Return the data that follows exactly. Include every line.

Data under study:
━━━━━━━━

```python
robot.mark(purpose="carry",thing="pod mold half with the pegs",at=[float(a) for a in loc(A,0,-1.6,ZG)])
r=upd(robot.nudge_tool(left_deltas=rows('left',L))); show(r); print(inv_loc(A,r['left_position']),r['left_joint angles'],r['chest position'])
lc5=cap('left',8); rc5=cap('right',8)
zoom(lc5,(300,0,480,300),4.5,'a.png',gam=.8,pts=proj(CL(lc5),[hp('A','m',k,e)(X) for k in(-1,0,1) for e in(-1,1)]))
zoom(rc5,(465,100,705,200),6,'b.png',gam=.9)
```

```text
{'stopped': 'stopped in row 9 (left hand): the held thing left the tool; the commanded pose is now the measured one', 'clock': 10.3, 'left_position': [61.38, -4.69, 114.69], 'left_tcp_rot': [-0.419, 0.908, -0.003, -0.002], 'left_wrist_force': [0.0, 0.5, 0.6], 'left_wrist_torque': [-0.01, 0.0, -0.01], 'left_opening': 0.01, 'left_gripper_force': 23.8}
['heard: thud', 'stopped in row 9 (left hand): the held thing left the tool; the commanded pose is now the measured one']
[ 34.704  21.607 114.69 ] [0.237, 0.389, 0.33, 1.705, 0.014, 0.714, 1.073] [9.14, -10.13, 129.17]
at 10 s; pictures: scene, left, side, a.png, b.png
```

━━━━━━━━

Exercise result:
```python
robot.mark(purpose="carry",thing="pod mold half with the pegs",at=[float(a) for a in loc(A,0,-1.6,ZG)])
r=upd(robot.nudge_tool(left_deltas=rows('left',L))); show(r); print(inv_loc(A,r['left_position']),r['left_joint angles'],r['chest position'])
lc5=cap('left',8); rc5=cap('right',8)
zoom(lc5,(300,0,480,300),4.5,'a.png',gam=.8,pts=proj(CL(lc5),[hp('A','m',k,e)(X) for k in(-1,0,1) for e in(-1,1)]))
zoom(rc5,(465,100,705,200),6,'b.png',gam=.9)
```

```text
{'stopped': 'stopped in row 9 (left hand): the held thing left the tool; the commanded pose is now the measured one', 'clock': 10.3, 'left_position': [61.38, -4.69, 114.69], 'left_tcp_rot': [-0.419, 0.908, -0.003, -0.002], 'left_wrist_force': [0.0, 0.5, 0.6], 'left_wrist_torque': [-0.01, 0.0, -0.01], 'left_opening': 0.01, 'left_gripper_force': 23.8}
['heard: thud', 'stopped in row 9 (left hand): the held thing left the tool; the commanded pose is now the measured one']
[ 34.704  21.607 114.69 ] [0.237, 0.389, 0.33, 1.705, 0.014, 0.714, 1.073] [9.14, -10.13, 129.17]
at 10 s; pictures: scene, left, side, a.png, b.png
```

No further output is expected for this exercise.